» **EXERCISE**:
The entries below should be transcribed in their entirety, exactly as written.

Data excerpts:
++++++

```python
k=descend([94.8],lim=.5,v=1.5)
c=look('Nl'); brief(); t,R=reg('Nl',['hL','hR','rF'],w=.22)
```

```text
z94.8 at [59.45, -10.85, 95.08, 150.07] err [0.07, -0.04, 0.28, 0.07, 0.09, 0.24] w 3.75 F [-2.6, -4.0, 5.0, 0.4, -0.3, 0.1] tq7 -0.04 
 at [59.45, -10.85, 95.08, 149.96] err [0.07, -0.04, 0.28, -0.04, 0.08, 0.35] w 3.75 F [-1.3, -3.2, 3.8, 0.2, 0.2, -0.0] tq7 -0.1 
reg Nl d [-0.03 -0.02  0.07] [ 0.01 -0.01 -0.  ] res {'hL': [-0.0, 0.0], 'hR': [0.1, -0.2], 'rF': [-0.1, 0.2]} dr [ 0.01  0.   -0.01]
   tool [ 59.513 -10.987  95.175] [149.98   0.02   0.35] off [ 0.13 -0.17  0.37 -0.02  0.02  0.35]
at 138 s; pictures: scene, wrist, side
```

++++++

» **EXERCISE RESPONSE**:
```python
k=descend([94.8],lim=.5,v=1.5)
c=look('Nl'); brief(); t,R=reg('Nl',['hL','hR','rF'],w=.22)
```

```text
z94.8 at [59.45, -10.85, 95.08, 150.07] err [0.07, -0.04, 0.28, 0.07, 0.09, 0.24] w 3.75 F [-2.6, -4.0, 5.0, 0.4, -0.3, 0.1] tq7 -0.04 
 at [59.45, -10.85, 95.08, 149.96] err [0.07, -0.04, 0.28, -0.04, 0.08, 0.35] w 3.75 F [-1.3, -3.2, 3.8, 0.2, 0.2, -0.0] tq7 -0.1 
reg Nl d [-0.03 -0.02  0.07] [ 0.01 -0.01 -0.  ] res {'hL': [-0.0, 0.0], 'hR': [0.1, -0.2], 'rF': [-0.1, 0.2]} dr [ 0.01  0.   -0.01]
   tool [ 59.513 -10.987  95.175] [149.98   0.02   0.35] off [ 0.13 -0.17  0.37 -0.02  0.02  0.35]
at 138 s; pictures: scene, wrist, side
```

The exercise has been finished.